François questionne les élèves afin qu’ils décrivent le problème de la vision sous l’eau : elle est floue car notre œil est adapté à une vision dans l’air. Il a fallu inventé des objets permettant à l’oeil d’être en contact avec de l’air même sous l’eau. Nous avons pu observer de nombreux masques, mais l'objet le plus ancien qui a permis à Frédéric Dumas de découvrir le monde sous-marin en 1936 est une petite paire de lunettes en bois utilisée par les pêcheurs de corail.
L’Homme est adapté pour respirer dans l’air mais sous l’eau, sans équipement il faut interrompre sa respiration : c’est la plongée en apnée. Elle ne peut pas durer très longtemps. Il faut alors utiliser un tuba qui permet qui permet de respirer par la bouche et de rester en surface. François nous a montré un tuba réalisé dans les années 1950 avec un morceau de tuyau en caoutchouc tenu courbé avec une corde à piano. Pour plonger plus profond il faut utiliser des bouteilles dans lesquelles l’air est comprimé. Elles sont équipées d’un détendeur qui permet au plongeur de respirer à la bonne pression quand il le souhaite.
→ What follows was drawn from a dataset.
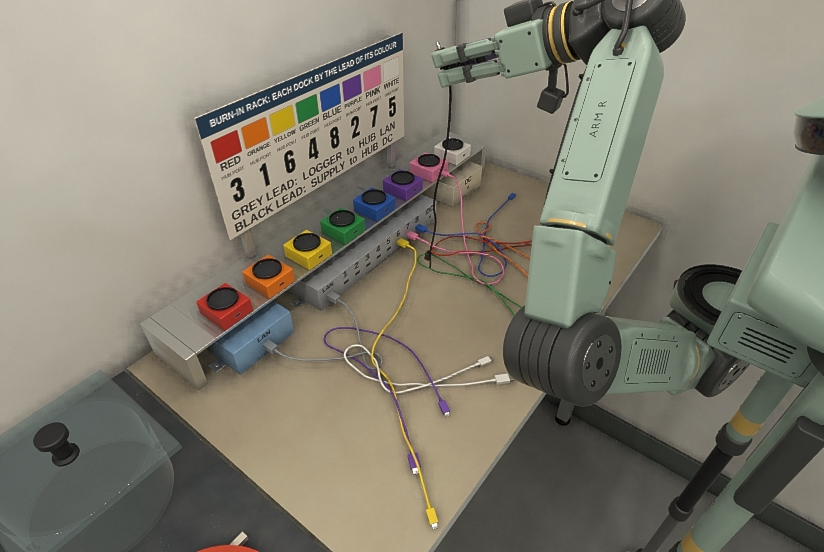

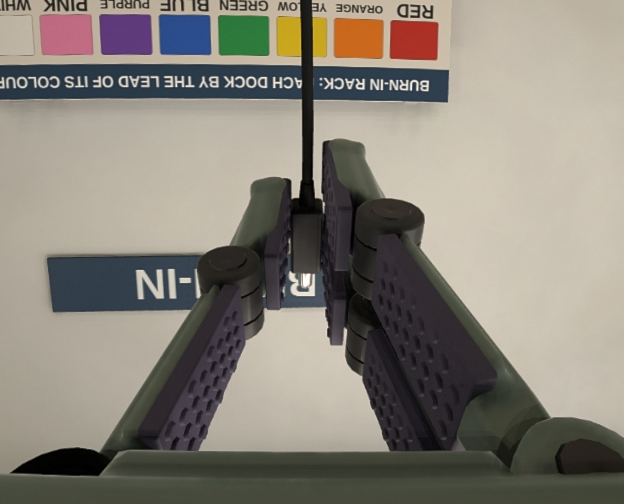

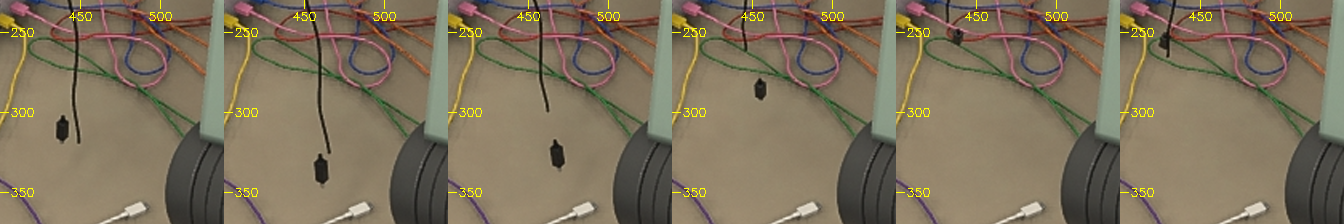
La plongée autonome a permis le mouvement dans les 3 dimensions, le plongeur utilise des palmes qui ont d’abord été appelées nageoires. On observe des prototypes de différentes palmes faites à la main et en caoutchouc et en tissu.
Pour pouvoir passer plus de temps sous l’eau, le plongeur se protège avec des combinaisons en fonction de la température de l’eau, de la profondeur et de la durée de la plongée.
François termine sa présentation en nous faisant découvrir une séquence du film « Par 18 m de fond » réalisé par J-Y Cousteau en 1942 avec les 3 Mousquemers où l’on a vu les plongeurs équipés de nageoires de dauphin en caoutchouc, d’une ceinture de plomb, d’un masque réalisé dans une vieille chambre à air et d’une arbalète bricolée pour chasser.
La suite de la visite est pédagogique et dynamique : les élèves, en équipe de 2, munis de leur fiche de travail, recherchent les objets qui ont permis de répondre aux besoins des plongeurs, ils les observent pour décrire leurs fonctions et décrivent les matériaux utilisés. Ils réalisent des photos des objets choisis, utilisent la tablette et les QR-codes présents sur les objets pour compléter leurs investigations et questionnent les membres du musée.